Tuesday, October 8, 2024

A higher amount of small condo unit under 600 square feet are being used as investment properties in Toronto and Vancouver. A new report from Statistics Canada looked at investment behaviour across five provinces in 2022 and found 800-square-foot-plus family-friendly units were less desired.

In Toronto, nearly two-thirds of the 600-square-foot units constructed after 2016 were investment properties compared to larger units. These smaller condo apartments in new builds have been increasing, from 7.7 per cent built in the 1990s to 38.4 per cent of those built after 2016.
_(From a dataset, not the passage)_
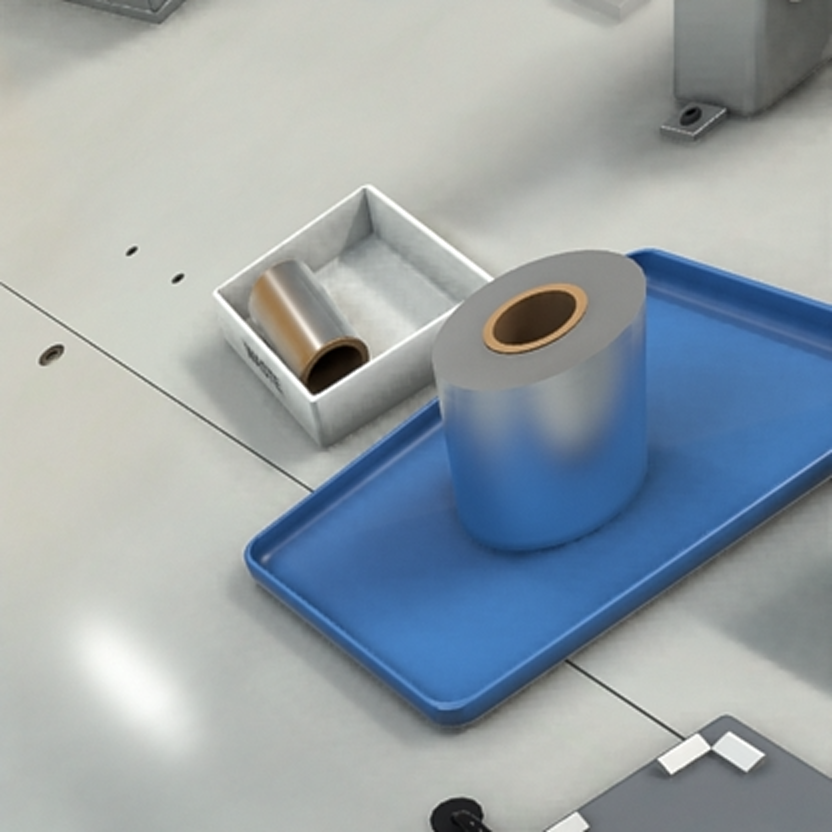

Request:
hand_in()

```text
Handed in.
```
Smaller units are also a favourite among investors in Vancouver, but to a lesser degree. An estimated 58.4 per cent of new condo apartments under 600 square were investment properties in 2022, compared with 38.9 per cent of those that are 800 square feet and over.

These investor preferences may be influencing the type of condos that get built, as developers use pre-construction sales to secure financing for their projects. Investors look to buy pre-construction units to either rent out or sell at a higher price once the building is complete.

The perception that investors prefer shrinking units due to the higher rent per square foot of living area might be causing a ripple effect. In Toronto, the average living area of condo apartments built in the 1990s was 947 square feet, compared with 640 square feet for those built after 2016. In Vancouver, size also declined over the same period, from 912 square feet to 790.

There is a higher share of tenant-occupied condos. In Ontario, a few cities are well above the provincial average of 43.5 per cent. This is particularly the case in London, where 85.5 per cent of condo buildings are operating like rental properties, followed by Windsor and Kitchener-Cambridge-Waterloo.

One motivating factor is that some large condo buildings are owned by a single business entity with the purpose of renting. “This phenomenon emerged in part because of tax incentives that used to prevail in some Ontario cities, whereby buildings split into distinct condominium apartments could face lower municipal tax rates than rental buildings,” the report states. “As a result, developers of large apartment buildings would sometimes classify them differently for tax purposes, rather than treat them as a single rental property.”

Yet when excluding buildings owned by a single investor the share of condos used as investment properties would drop to a level closer to the provincial average in most cities in Ontario. This isn’t the case in Toronto where investment properties in condos (about 4 in 10) remained stable.